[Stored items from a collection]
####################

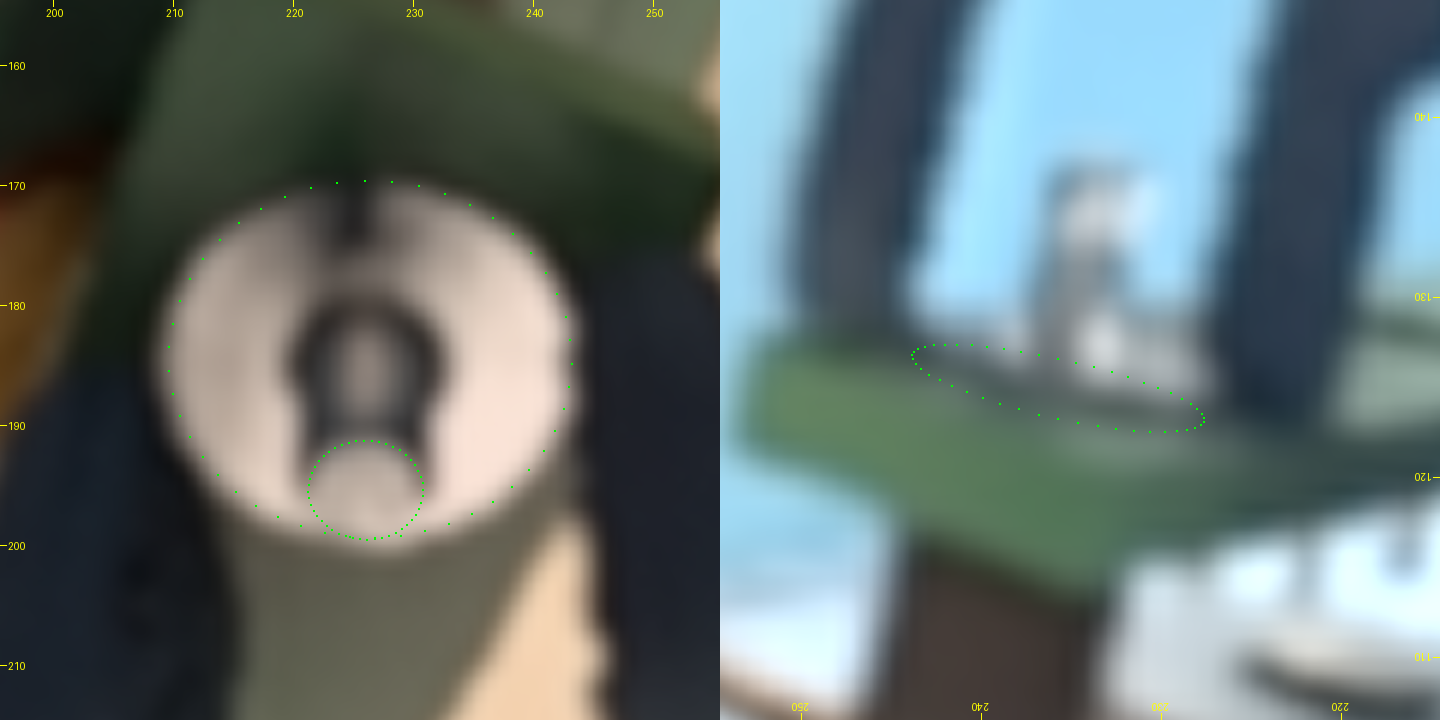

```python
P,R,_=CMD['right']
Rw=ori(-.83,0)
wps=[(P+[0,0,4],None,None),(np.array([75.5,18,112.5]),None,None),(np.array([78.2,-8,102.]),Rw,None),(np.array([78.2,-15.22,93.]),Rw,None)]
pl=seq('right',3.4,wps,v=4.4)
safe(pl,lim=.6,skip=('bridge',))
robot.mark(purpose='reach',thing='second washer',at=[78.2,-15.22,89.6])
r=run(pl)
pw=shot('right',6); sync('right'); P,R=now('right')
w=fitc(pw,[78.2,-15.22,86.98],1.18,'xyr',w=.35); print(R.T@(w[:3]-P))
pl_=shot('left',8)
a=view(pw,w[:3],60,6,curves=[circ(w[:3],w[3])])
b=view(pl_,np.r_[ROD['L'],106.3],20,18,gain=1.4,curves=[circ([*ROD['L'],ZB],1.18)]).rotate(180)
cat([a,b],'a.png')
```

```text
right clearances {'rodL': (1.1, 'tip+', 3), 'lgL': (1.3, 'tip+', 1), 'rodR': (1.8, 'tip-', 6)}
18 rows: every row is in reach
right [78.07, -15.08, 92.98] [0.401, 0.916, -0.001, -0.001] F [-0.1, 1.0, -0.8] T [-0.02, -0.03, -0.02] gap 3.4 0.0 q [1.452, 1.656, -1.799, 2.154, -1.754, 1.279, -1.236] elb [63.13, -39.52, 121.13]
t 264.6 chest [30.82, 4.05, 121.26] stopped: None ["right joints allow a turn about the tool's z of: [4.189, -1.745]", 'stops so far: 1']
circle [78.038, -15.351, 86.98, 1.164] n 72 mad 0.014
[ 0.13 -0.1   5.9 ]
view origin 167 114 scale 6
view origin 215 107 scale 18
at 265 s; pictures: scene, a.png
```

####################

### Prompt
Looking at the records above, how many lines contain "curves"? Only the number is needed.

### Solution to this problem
2